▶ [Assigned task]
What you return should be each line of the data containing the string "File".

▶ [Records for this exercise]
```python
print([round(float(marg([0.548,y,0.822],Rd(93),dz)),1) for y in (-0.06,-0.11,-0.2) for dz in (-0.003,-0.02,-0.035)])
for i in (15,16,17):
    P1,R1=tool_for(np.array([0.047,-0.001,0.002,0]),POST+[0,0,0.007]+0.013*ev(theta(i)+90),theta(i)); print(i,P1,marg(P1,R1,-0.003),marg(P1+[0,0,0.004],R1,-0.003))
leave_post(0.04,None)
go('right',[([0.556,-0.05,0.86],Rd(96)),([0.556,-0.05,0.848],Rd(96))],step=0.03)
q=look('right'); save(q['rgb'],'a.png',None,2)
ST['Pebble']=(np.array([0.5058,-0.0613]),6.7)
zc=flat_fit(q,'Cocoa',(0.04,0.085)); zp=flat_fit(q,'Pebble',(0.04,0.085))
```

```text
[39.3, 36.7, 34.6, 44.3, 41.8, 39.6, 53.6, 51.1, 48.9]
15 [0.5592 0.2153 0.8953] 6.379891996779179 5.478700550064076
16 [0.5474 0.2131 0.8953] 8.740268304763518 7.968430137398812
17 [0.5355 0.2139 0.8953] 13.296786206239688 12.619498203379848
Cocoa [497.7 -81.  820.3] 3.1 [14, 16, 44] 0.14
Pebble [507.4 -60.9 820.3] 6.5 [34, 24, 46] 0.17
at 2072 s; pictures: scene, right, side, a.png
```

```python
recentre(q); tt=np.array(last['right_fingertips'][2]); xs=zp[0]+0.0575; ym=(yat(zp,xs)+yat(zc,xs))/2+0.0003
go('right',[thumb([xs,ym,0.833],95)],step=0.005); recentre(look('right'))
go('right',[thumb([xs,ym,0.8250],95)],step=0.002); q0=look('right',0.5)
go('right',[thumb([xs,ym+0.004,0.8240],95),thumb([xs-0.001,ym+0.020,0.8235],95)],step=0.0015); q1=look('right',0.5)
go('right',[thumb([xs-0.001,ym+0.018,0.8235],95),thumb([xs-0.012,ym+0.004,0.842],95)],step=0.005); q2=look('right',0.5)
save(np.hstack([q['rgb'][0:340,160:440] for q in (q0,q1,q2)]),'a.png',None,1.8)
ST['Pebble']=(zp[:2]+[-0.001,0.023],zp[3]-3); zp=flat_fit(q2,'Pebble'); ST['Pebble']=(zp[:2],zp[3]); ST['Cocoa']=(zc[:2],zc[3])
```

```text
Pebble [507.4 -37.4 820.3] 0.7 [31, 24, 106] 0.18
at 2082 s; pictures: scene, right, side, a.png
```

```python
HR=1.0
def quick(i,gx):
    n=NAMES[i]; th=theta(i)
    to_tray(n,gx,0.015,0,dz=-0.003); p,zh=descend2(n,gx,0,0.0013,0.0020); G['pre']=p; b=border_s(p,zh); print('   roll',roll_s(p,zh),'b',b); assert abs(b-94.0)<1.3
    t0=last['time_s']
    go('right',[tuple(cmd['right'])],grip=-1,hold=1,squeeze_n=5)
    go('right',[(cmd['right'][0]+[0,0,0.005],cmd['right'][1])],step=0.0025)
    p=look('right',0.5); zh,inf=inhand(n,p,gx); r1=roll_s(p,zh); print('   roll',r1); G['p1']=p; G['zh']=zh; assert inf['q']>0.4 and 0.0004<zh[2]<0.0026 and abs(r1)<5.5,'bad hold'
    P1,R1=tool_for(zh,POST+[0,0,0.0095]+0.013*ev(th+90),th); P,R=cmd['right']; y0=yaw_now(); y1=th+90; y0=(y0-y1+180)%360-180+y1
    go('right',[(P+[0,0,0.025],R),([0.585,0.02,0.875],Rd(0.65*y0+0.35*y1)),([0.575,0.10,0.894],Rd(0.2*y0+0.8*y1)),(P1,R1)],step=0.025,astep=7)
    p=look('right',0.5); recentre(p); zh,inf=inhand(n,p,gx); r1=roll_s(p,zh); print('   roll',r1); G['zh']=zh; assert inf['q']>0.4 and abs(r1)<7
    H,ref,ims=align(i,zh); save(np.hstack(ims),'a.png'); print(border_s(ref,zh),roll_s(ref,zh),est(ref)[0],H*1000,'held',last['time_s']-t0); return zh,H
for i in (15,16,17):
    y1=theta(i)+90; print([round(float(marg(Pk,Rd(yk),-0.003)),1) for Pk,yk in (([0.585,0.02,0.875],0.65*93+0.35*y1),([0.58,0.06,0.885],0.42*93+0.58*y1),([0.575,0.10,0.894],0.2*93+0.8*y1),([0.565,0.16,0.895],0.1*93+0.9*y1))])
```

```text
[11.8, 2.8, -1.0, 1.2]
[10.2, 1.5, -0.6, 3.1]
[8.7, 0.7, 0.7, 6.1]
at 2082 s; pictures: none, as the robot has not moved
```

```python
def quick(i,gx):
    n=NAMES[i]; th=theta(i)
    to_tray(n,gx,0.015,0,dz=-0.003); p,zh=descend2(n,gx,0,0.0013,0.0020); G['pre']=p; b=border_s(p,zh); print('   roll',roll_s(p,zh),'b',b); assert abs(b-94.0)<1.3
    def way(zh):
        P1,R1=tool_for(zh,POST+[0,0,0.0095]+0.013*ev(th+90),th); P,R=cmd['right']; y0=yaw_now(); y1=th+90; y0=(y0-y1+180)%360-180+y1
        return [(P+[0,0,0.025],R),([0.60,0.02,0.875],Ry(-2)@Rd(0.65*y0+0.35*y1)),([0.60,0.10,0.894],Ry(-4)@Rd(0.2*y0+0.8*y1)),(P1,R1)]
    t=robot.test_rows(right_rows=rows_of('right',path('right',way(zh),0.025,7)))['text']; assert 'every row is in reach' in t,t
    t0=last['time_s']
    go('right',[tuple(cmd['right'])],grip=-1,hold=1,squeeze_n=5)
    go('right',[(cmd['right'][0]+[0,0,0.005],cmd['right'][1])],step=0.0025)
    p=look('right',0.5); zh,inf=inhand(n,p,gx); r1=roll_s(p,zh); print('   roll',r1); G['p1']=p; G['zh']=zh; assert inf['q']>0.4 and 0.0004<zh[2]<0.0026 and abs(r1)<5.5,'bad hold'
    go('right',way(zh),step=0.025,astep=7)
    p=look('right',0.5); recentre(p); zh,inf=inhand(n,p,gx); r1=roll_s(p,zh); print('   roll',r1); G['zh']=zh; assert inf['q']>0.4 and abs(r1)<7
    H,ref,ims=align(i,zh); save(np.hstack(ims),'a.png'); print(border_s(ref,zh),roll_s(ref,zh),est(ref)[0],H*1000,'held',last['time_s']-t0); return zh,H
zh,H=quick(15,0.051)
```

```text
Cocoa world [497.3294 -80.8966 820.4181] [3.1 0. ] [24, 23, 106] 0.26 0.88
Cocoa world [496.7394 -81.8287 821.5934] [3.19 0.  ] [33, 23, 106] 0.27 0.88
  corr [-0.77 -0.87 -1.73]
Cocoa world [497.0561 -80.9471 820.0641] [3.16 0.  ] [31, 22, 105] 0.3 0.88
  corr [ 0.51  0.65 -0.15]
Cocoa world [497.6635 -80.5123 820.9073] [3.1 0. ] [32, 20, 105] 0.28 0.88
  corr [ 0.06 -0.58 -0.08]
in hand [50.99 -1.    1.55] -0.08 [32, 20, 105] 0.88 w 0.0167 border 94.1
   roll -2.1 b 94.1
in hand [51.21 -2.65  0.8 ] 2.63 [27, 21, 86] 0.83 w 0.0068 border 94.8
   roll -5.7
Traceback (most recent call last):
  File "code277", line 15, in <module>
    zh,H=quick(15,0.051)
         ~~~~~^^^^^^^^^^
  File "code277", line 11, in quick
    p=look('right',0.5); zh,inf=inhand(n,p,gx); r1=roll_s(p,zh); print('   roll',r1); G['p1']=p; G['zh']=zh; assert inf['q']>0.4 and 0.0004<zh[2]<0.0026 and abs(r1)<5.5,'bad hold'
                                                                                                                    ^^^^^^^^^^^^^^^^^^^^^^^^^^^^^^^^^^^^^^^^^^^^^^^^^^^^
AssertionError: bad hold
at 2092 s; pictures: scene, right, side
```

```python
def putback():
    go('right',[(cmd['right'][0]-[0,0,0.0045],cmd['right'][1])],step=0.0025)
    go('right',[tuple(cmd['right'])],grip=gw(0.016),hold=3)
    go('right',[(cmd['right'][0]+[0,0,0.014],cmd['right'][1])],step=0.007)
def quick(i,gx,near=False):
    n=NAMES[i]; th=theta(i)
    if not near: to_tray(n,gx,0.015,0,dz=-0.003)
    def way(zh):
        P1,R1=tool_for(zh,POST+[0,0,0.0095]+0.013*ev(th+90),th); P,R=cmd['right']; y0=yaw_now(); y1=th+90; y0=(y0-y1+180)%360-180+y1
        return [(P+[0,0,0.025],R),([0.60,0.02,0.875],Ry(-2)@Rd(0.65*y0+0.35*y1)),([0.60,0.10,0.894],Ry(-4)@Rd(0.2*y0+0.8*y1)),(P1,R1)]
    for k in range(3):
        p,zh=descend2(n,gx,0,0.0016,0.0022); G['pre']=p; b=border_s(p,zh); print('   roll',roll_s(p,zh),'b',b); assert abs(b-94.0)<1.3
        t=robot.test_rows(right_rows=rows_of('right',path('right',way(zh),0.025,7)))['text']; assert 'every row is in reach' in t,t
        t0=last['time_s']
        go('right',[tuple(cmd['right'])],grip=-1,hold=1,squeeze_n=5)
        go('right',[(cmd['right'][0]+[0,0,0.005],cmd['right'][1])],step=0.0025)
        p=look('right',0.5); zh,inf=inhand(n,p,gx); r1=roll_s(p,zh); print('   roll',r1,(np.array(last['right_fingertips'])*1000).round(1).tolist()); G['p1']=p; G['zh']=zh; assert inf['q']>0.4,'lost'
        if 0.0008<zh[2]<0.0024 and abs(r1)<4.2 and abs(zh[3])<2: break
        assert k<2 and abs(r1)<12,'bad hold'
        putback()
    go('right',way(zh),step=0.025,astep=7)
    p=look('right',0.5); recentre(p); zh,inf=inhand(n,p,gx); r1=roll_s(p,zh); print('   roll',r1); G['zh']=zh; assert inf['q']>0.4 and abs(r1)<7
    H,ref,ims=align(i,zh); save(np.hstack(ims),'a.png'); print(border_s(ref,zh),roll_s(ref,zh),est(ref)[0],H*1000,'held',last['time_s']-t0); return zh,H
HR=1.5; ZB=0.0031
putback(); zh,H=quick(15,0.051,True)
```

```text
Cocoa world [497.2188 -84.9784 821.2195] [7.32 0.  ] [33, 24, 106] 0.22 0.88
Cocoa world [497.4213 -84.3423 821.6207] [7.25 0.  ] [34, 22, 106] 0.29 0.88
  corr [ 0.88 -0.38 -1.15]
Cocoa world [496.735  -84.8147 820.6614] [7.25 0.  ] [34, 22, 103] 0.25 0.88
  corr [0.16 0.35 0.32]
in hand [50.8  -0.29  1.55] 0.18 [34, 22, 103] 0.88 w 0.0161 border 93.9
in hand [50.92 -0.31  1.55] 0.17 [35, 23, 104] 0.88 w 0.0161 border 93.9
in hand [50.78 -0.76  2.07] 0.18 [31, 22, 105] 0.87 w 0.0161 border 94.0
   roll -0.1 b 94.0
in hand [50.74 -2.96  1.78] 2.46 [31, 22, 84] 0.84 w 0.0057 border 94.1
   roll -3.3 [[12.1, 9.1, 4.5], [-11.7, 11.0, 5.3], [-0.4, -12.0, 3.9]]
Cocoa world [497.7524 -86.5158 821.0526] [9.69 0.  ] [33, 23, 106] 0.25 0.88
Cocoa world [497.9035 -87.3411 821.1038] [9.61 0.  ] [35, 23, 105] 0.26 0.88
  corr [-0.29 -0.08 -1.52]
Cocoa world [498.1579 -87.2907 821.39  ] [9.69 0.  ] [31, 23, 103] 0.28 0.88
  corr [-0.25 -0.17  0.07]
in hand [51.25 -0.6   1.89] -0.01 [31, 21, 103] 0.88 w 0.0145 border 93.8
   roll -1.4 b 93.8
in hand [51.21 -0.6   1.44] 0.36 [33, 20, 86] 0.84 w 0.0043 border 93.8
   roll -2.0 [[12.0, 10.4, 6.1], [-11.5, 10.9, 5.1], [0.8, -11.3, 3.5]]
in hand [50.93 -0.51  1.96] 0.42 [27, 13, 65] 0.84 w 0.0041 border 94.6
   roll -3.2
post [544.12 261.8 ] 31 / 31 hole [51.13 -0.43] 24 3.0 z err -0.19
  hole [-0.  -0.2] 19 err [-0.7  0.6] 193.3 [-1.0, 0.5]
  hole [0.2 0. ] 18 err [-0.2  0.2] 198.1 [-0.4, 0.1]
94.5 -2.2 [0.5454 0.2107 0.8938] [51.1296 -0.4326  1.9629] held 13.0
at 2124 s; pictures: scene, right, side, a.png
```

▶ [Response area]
  File "code277", line 15, in <module>
  File "code277", line 11, in quick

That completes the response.